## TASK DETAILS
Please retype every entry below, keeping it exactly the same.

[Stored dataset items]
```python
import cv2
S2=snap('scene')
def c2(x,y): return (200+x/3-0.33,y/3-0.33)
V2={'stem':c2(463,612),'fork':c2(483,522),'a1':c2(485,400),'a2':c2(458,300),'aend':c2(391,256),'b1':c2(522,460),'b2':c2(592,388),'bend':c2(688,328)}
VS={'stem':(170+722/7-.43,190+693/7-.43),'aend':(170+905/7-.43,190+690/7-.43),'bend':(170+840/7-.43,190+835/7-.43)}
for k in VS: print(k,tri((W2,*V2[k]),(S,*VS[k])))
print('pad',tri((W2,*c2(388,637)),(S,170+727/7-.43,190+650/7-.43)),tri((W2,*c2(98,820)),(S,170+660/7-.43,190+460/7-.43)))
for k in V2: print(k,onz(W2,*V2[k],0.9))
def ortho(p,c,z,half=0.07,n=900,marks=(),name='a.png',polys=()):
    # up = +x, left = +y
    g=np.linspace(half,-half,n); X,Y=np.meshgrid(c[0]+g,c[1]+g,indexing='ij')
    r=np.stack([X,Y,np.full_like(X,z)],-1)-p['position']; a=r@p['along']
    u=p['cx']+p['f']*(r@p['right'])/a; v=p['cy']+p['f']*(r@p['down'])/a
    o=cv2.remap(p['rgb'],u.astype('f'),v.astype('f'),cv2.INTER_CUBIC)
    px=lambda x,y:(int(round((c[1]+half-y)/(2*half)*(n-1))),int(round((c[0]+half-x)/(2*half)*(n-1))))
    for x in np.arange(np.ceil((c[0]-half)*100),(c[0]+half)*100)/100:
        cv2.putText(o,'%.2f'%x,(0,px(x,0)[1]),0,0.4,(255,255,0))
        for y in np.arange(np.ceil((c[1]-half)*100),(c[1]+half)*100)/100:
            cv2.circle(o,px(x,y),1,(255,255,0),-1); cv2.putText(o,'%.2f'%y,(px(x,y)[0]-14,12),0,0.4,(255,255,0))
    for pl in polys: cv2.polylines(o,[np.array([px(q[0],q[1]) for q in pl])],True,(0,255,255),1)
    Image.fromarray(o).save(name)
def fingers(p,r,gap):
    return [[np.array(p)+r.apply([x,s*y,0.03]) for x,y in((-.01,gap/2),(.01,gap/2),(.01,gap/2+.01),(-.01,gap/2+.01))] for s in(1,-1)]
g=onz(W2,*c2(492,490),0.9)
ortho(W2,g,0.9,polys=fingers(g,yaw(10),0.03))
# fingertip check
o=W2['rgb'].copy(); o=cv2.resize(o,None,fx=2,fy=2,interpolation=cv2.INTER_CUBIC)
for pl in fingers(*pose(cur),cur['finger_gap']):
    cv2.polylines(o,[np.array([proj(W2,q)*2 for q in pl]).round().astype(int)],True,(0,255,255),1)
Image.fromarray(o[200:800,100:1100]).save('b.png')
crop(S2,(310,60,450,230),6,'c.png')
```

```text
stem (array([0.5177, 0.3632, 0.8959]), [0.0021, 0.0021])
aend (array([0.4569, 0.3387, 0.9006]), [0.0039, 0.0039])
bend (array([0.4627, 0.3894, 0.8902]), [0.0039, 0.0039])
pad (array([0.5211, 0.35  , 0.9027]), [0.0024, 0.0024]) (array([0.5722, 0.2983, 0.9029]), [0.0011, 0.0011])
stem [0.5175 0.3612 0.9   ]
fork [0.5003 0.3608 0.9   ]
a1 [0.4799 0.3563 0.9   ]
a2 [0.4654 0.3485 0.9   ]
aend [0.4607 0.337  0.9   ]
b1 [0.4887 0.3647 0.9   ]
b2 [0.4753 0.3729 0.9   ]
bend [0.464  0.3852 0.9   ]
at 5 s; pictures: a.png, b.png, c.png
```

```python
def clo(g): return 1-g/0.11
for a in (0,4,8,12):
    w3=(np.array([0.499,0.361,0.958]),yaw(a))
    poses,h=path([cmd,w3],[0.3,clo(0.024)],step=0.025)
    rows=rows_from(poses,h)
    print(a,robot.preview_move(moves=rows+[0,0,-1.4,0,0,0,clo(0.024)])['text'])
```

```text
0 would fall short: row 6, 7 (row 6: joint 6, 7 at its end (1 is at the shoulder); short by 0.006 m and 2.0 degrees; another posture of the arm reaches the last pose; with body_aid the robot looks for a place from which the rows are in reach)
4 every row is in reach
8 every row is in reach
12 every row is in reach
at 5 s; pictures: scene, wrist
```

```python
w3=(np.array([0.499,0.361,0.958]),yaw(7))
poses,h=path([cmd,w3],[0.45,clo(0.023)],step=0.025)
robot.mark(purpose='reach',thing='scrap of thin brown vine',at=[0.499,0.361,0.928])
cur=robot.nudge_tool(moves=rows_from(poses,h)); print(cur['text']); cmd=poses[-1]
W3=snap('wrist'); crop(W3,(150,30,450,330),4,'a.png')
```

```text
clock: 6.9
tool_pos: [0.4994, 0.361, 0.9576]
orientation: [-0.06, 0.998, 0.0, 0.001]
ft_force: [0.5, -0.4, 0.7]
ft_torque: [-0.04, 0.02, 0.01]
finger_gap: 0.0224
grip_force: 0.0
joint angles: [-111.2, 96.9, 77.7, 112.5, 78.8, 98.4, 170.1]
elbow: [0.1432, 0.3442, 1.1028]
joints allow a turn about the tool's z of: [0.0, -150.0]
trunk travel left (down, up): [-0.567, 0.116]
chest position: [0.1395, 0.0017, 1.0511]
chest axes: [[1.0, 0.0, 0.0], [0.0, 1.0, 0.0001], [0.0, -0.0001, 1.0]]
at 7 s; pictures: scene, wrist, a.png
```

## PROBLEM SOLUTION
```python
import cv2
S2=snap('scene')
def c2(x,y): return (200+x/3-0.33,y/3-0.33)
V2={'stem':c2(463,612),'fork':c2(483,522),'a1':c2(485,400),'a2':c2(458,300),'aend':c2(391,256),'b1':c2(522,460),'b2':c2(592,388),'bend':c2(688,328)}
VS={'stem':(170+722/7-.43,190+693/7-.43),'aend':(170+905/7-.43,190+690/7-.43),'bend':(170+840/7-.43,190+835/7-.43)}
for k in VS: print(k,tri((W2,*V2[k]),(S,*VS[k])))
print('pad',tri((W2,*c2(388,637)),(S,170+727/7-.43,190+650/7-.43)),tri((W2,*c2(98,820)),(S,170+660/7-.43,190+460/7-.43)))
for k in V2: print(k,onz(W2,*V2[k],0.9))
def ortho(p,c,z,half=0.07,n=900,marks=(),name='a.png',polys=()):
    # up = +x, left = +y
    g=np.linspace(half,-half,n); X,Y=np.meshgrid(c[0]+g,c[1]+g,indexing='ij')
    r=np.stack([X,Y,np.full_like(X,z)],-1)-p['position']; a=r@p['along']
    u=p['cx']+p['f']*(r@p['right'])/a; v=p['cy']+p['f']*(r@p['down'])/a
    o=cv2.remap(p['rgb'],u.astype('f'),v.astype('f'),cv2.INTER_CUBIC)
    px=lambda x,y:(int(round((c[1]+half-y)/(2*half)*(n-1))),int(round((c[0]+half-x)/(2*half)*(n-1))))
    for x in np.arange(np.ceil((c[0]-half)*100),(c[0]+half)*100)/100:
        cv2.putText(o,'%.2f'%x,(0,px(x,0)[1]),0,0.4,(255,255,0))
        for y in np.arange(np.ceil((c[1]-half)*100),(c[1]+half)*100)/100:
            cv2.circle(o,px(x,y),1,(255,255,0),-1); cv2.putText(o,'%.2f'%y,(px(x,y)[0]-14,12),0,0.4,(255,255,0))
    for pl in polys: cv2.polylines(o,[np.array([px(q[0],q[1]) for q in pl])],True,(0,255,255),1)
    Image.fromarray(o).save(name)
def fingers(p,r,gap):
    return [[np.array(p)+r.apply([x,s*y,0.03]) for x,y in((-.01,gap/2),(.01,gap/2),(.01,gap/2+.01),(-.01,gap/2+.01))] for s in(1,-1)]
g=onz(W2,*c2(492,490),0.9)
ortho(W2,g,0.9,polys=fingers(g,yaw(10),0.03))
# fingertip check
o=W2['rgb'].copy(); o=cv2.resize(o,None,fx=2,fy=2,interpolation=cv2.INTER_CUBIC)
for pl in fingers(*pose(cur),cur['finger_gap']):
    cv2.polylines(o,[np.array([proj(W2,q)*2 for q in pl]).round().astype(int)],True,(0,255,255),1)
Image.fromarray(o[200:800,100:1100]).save('b.png')
crop(S2,(310,60,450,230),6,'c.png')
```

```text
stem (array([0.5177, 0.3632, 0.8959]), [0.0021, 0.0021])
aend (array([0.4569, 0.3387, 0.9006]), [0.0039, 0.0039])
bend (array([0.4627, 0.3894, 0.8902]), [0.0039, 0.0039])
pad (array([0.5211, 0.35  , 0.9027]), [0.0024, 0.0024]) (array([0.5722, 0.2983, 0.9029]), [0.0011, 0.0011])
stem [0.5175 0.3612 0.9   ]
fork [0.5003 0.3608 0.9   ]
a1 [0.4799 0.3563 0.9   ]
a2 [0.4654 0.3485 0.9   ]
aend [0.4607 0.337  0.9   ]
b1 [0.4887 0.3647 0.9   ]
b2 [0.4753 0.3729 0.9   ]
bend [0.464  0.3852 0.9   ]
at 5 s; pictures: a.png, b.png, c.png
```

```python
def clo(g): return 1-g/0.11
for a in (0,4,8,12):
    w3=(np.array([0.499,0.361,0.958]),yaw(a))
    poses,h=path([cmd,w3],[0.3,clo(0.024)],step=0.025)
    rows=rows_from(poses,h)
    print(a,robot.preview_move(moves=rows+[0,0,-1.4,0,0,0,clo(0.024)])['text'])
```

```text
0 would fall short: row 6, 7 (row 6: joint 6, 7 at its end (1 is at the shoulder); short by 0.006 m and 2.0 degrees; another posture of the arm reaches the last pose; with body_aid the robot looks for a place from which the rows are in reach)
4 every row is in reach
8 every row is in reach
12 every row is in reach
at 5 s; pictures: scene, wrist
```

```python
w3=(np.array([0.499,0.361,0.958]),yaw(7))
poses,h=path([cmd,w3],[0.45,clo(0.023)],step=0.025)
robot.mark(purpose='reach',thing='scrap of thin brown vine',at=[0.499,0.361,0.928])
cur=robot.nudge_tool(moves=rows_from(poses,h)); print(cur['text']); cmd=poses[-1]
W3=snap('wrist'); crop(W3,(150,30,450,330),4,'a.png')
```

```text
clock: 6.9
tool_pos: [0.4994, 0.361, 0.9576]
orientation: [-0.06, 0.998, 0.0, 0.001]
ft_force: [0.5, -0.4, 0.7]
ft_torque: [-0.04, 0.02, 0.01]
finger_gap: 0.0224
grip_force: 0.0
joint angles: [-111.2, 96.9, 77.7, 112.5, 78.8, 98.4, 170.1]
elbow: [0.1432, 0.3442, 1.1028]
joints allow a turn about the tool's z of: [0.0, -150.0]
trunk travel left (down, up): [-0.567, 0.116]
chest position: [0.1395, 0.0017, 1.0511]
chest axes: [[1.0, 0.0, 0.0], [0.0, 1.0, 0.0001], [0.0, -0.0001, 1.0]]
at 7 s; pictures: scene, wrist, a.png
```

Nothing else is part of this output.